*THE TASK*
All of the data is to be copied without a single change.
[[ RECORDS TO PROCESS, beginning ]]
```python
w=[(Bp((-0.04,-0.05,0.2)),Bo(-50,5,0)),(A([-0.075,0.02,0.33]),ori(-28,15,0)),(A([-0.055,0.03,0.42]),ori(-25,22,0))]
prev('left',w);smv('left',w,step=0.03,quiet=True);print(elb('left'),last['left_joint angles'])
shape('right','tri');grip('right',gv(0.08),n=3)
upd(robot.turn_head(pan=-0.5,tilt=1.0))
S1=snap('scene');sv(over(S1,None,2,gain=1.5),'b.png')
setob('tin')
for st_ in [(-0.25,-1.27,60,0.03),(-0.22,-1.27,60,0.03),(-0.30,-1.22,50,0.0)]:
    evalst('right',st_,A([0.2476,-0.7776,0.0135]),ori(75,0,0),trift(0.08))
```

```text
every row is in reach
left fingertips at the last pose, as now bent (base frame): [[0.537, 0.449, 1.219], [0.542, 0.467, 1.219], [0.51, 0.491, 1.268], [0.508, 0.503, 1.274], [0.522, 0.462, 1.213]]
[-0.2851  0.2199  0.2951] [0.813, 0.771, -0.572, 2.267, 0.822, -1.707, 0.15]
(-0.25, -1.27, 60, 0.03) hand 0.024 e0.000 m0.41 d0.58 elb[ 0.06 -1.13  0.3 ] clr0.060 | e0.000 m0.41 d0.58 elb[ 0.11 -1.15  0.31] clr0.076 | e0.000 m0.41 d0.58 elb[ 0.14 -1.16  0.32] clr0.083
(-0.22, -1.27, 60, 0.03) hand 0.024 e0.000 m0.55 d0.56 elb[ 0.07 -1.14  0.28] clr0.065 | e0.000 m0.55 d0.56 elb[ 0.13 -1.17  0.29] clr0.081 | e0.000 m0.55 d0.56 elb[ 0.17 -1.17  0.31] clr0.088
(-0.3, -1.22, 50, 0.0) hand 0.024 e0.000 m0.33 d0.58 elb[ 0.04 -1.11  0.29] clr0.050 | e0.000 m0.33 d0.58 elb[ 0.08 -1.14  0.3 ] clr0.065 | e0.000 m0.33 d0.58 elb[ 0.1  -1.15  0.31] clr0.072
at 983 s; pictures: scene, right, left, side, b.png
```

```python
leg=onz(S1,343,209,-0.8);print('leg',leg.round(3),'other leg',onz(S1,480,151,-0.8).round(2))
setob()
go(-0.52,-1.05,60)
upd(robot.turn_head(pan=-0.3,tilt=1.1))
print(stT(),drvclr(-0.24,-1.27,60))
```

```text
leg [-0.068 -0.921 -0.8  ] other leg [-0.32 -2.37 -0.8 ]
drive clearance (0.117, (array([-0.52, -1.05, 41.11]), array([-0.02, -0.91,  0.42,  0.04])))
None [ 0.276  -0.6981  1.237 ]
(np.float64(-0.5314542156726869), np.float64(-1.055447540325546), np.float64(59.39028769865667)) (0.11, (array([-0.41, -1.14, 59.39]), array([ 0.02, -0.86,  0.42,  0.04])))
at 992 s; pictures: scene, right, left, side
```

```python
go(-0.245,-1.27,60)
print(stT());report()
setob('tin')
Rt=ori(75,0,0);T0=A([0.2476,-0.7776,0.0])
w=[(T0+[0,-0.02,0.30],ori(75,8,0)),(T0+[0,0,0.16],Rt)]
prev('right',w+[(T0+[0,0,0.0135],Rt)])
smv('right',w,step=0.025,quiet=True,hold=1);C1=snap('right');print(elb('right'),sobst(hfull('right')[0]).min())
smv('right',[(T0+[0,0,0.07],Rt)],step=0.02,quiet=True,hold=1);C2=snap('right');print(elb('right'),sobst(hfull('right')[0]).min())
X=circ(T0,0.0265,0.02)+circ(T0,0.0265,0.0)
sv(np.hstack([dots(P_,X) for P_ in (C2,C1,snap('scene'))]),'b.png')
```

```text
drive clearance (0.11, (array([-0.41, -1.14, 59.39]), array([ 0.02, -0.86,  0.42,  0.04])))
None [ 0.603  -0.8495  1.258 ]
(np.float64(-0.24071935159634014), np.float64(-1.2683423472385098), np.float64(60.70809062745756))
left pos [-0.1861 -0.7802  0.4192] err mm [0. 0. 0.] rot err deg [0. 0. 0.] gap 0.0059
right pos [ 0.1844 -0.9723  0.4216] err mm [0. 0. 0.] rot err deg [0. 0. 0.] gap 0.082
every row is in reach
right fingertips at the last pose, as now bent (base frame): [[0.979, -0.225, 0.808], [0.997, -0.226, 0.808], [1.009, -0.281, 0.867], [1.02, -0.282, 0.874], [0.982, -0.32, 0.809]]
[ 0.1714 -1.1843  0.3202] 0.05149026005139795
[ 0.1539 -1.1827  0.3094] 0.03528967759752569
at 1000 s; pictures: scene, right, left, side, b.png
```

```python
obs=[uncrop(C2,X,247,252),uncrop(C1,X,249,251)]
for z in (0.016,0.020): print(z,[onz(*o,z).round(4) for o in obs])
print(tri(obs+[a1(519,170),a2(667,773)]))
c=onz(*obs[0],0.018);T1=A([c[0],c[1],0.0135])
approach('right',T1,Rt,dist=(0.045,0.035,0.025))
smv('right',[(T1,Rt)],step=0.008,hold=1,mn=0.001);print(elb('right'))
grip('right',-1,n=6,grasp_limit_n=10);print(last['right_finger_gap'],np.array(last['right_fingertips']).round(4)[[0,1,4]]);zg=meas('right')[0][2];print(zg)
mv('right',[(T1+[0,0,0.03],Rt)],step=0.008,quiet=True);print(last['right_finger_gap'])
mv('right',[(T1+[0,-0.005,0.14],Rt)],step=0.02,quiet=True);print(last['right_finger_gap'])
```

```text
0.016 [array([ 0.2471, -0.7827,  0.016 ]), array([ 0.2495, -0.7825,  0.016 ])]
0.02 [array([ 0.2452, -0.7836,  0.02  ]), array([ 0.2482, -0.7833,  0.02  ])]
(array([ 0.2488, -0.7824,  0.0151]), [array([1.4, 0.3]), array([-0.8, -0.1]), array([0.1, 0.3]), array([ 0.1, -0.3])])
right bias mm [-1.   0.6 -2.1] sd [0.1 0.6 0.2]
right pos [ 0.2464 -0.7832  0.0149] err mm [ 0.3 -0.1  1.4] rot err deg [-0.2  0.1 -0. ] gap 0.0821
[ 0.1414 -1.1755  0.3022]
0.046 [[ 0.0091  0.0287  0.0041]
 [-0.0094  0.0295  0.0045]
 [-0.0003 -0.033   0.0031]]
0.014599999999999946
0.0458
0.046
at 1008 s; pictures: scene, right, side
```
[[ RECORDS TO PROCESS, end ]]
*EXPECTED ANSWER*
```python
w=[(Bp((-0.04,-0.05,0.2)),Bo(-50,5,0)),(A([-0.075,0.02,0.33]),ori(-28,15,0)),(A([-0.055,0.03,0.42]),ori(-25,22,0))]
prev('left',w);smv('left',w,step=0.03,quiet=True);print(elb('left'),last['left_joint angles'])
shape('right','tri');grip('right',gv(0.08),n=3)
upd(robot.turn_head(pan=-0.5,tilt=1.0))
S1=snap('scene');sv(over(S1,None,2,gain=1.5),'b.png')
setob('tin')
for st_ in [(-0.25,-1.27,60,0.03),(-0.22,-1.27,60,0.03),(-0.30,-1.22,50,0.0)]:
    evalst('right',st_,A([0.2476,-0.7776,0.0135]),ori(75,0,0),trift(0.08))
```

```text
every row is in reach
left fingertips at the last pose, as now bent (base frame): [[0.537, 0.449, 1.219], [0.542, 0.467, 1.219], [0.51, 0.491, 1.268], [0.508, 0.503, 1.274], [0.522, 0.462, 1.213]]
[-0.2851  0.2199  0.2951] [0.813, 0.771, -0.572, 2.267, 0.822, -1.707, 0.15]
(-0.25, -1.27, 60, 0.03) hand 0.024 e0.000 m0.41 d0.58 elb[ 0.06 -1.13  0.3 ] clr0.060 | e0.000 m0.41 d0.58 elb[ 0.11 -1.15  0.31] clr0.076 | e0.000 m0.41 d0.58 elb[ 0.14 -1.16  0.32] clr0.083
(-0.22, -1.27, 60, 0.03) hand 0.024 e0.000 m0.55 d0.56 elb[ 0.07 -1.14  0.28] clr0.065 | e0.000 m0.55 d0.56 elb[ 0.13 -1.17  0.29] clr0.081 | e0.000 m0.55 d0.56 elb[ 0.17 -1.17  0.31] clr0.088
(-0.3, -1.22, 50, 0.0) hand 0.024 e0.000 m0.33 d0.58 elb[ 0.04 -1.11  0.29] clr0.050 | e0.000 m0.33 d0.58 elb[ 0.08 -1.14  0.3 ] clr0.065 | e0.000 m0.33 d0.58 elb[ 0.1  -1.15  0.31] clr0.072
at 983 s; pictures: scene, right, left, side, b.png
```

```python
leg=onz(S1,343,209,-0.8);print('leg',leg.round(3),'other leg',onz(S1,480,151,-0.8).round(2))
setob()
go(-0.52,-1.05,60)
upd(robot.turn_head(pan=-0.3,tilt=1.1))
print(stT(),drvclr(-0.24,-1.27,60))
```

```text
leg [-0.068 -0.921 -0.8  ] other leg [-0.32 -2.37 -0.8 ]
drive clearance (0.117, (array([-0.52, -1.05, 41.11]), array([-0.02, -0.91,  0.42,  0.04])))
None [ 0.276  -0.6981  1.237 ]
(np.float64(-0.5314542156726869), np.float64(-1.055447540325546), np.float64(59.39028769865667)) (0.11, (array([-0.41, -1.14, 59.39]), array([ 0.02, -0.86,  0.42,  0.04])))
at 992 s; pictures: scene, right, left, side
```

```python
go(-0.245,-1.27,60)
print(stT());report()
setob('tin')
Rt=ori(75,0,0);T0=A([0.2476,-0.7776,0.0])
w=[(T0+[0,-0.02,0.30],ori(75,8,0)),(T0+[0,0,0.16],Rt)]
prev('right',w+[(T0+[0,0,0.0135],Rt)])
smv('right',w,step=0.025,quiet=True,hold=1);C1=snap('right');print(elb('right'),sobst(hfull('right')[0]).min())
smv('right',[(T0+[0,0,0.07],Rt)],step=0.02,quiet=True,hold=1);C2=snap('right');print(elb('right'),sobst(hfull('right')[0]).min())
X=circ(T0,0.0265,0.02)+circ(T0,0.0265,0.0)
sv(np.hstack([dots(P_,X) for P_ in (C2,C1,snap('scene'))]),'b.png')
```

```text
drive clearance (0.11, (array([-0.41, -1.14, 59.39]), array([ 0.02, -0.86,  0.42,  0.04])))
None [ 0.603  -0.8495  1.258 ]
(np.float64(-0.24071935159634014), np.float64(-1.2683423472385098), np.float64(60.70809062745756))
left pos [-0.1861 -0.7802  0.4192] err mm [0. 0. 0.] rot err deg [0. 0. 0.] gap 0.0059
right pos [ 0.1844 -0.9723  0.4216] err mm [0. 0. 0.] rot err deg [0. 0. 0.] gap 0.082
every row is in reach
right fingertips at the last pose, as now bent (base frame): [[0.979, -0.225, 0.808], [0.997, -0.226, 0.808], [1.009, -0.281, 0.867], [1.02, -0.282, 0.874], [0.982, -0.32, 0.809]]
[ 0.1714 -1.1843  0.3202] 0.05149026005139795
[ 0.1539 -1.1827  0.3094] 0.03528967759752569
at 1000 s; pictures: scene, right, left, side, b.png
```

```python
obs=[uncrop(C2,X,247,252),uncrop(C1,X,249,251)]
for z in (0.016,0.020): print(z,[onz(*o,z).round(4) for o in obs])
print(tri(obs+[a1(519,170),a2(667,773)]))
c=onz(*obs[0],0.018);T1=A([c[0],c[1],0.0135])
approach('right',T1,Rt,dist=(0.045,0.035,0.025))
smv('right',[(T1,Rt)],step=0.008,hold=1,mn=0.001);print(elb('right'))
grip('right',-1,n=6,grasp_limit_n=10);print(last['right_finger_gap'],np.array(last['right_fingertips']).round(4)[[0,1,4]]);zg=meas('right')[0][2];print(zg)
mv('right',[(T1+[0,0,0.03],Rt)],step=0.008,quiet=True);print(last['right_finger_gap'])
mv('right',[(T1+[0,-0.005,0.14],Rt)],step=0.02,quiet=True);print(last['right_finger_gap'])
```

```text
0.016 [array([ 0.2471, -0.7827,  0.016 ]), array([ 0.2495, -0.7825,  0.016 ])]
0.02 [array([ 0.2452, -0.7836,  0.02  ]), array([ 0.2482, -0.7833,  0.02  ])]
(array([ 0.2488, -0.7824,  0.0151]), [array([1.4, 0.3]), array([-0.8, -0.1]), array([0.1, 0.3]), array([ 0.1, -0.3])])
right bias mm [-1.   0.6 -2.1] sd [0.1 0.6 0.2]
right pos [ 0.2464 -0.7832  0.0149] err mm [ 0.3 -0.1  1.4] rot err deg [-0.2  0.1 -0. ] gap 0.0821
[ 0.1414 -1.1755  0.3022]
0.046 [[ 0.0091  0.0287  0.0041]
 [-0.0094  0.0295  0.0045]
 [-0.0003 -0.033   0.0031]]
0.014599999999999946
0.0458
0.046
at 1008 s; pictures: scene, right, side
```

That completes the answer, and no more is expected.